Hope you find it useful

2
votes

You can always add ON DUPLICATE KEY UPDATE Read here (not exactly, but solves your problem it seems).

From the comments, by @ravi

Whether the increment occurs or not depends on the innodb_autoinc_lock_mode setting. If set to a non-zero value, the auto-inc counter will increment even if the ON DUPLICATE KEY fires

1
votes

I had the same problem but didn't want to use innodb_autoinc_lock_mode = 0 since it felt like I was killing a fly with a howitzer.

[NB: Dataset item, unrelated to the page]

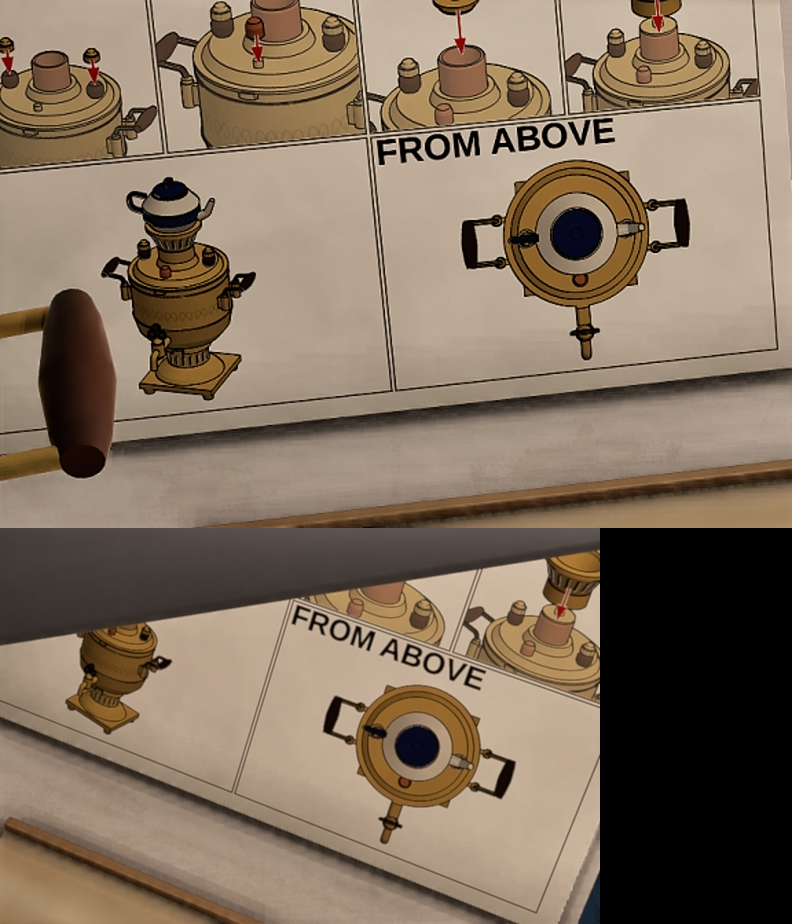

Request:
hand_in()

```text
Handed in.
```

To resolve this problem I ended up using a temporary table.

create temporary table mytable_temp like mytable;

Then I inserted the values with:

insert into mytable_temp values (null,'valA'),(null,'valB'),(null,'valC');

After that you simply do another insert but use "not in" to ignore duplicates.

insert into mytable (myRow) select mytable_temp.myRow from mytable_temp 
where mytable_temp.myRow not in (select myRow from mytable);

I haven't tested this for performance, but it does the job and is easy to read. Granted this was only important because I was working with data that was constantly being updated so I couldn't ignore the gaps.

0
votes

modified the answer from mu is too short, (simply remove one line) as i am newbie and i cannot make comment below his answer. Just post it here

the query below works for the first tag

 INSERT INTO tablename (tag)
 SELECT $tag
 WHERE NOT EXISTS(
    SELECT tag
    FROM tablename
    WHERE tag = $tag
)
-1
votes

I just put an extra statement after the insert/update query: ALTER TABLE table_name AUTO_INCREMENT = 1 And then he automatically picks up the highest prim key id plus 1.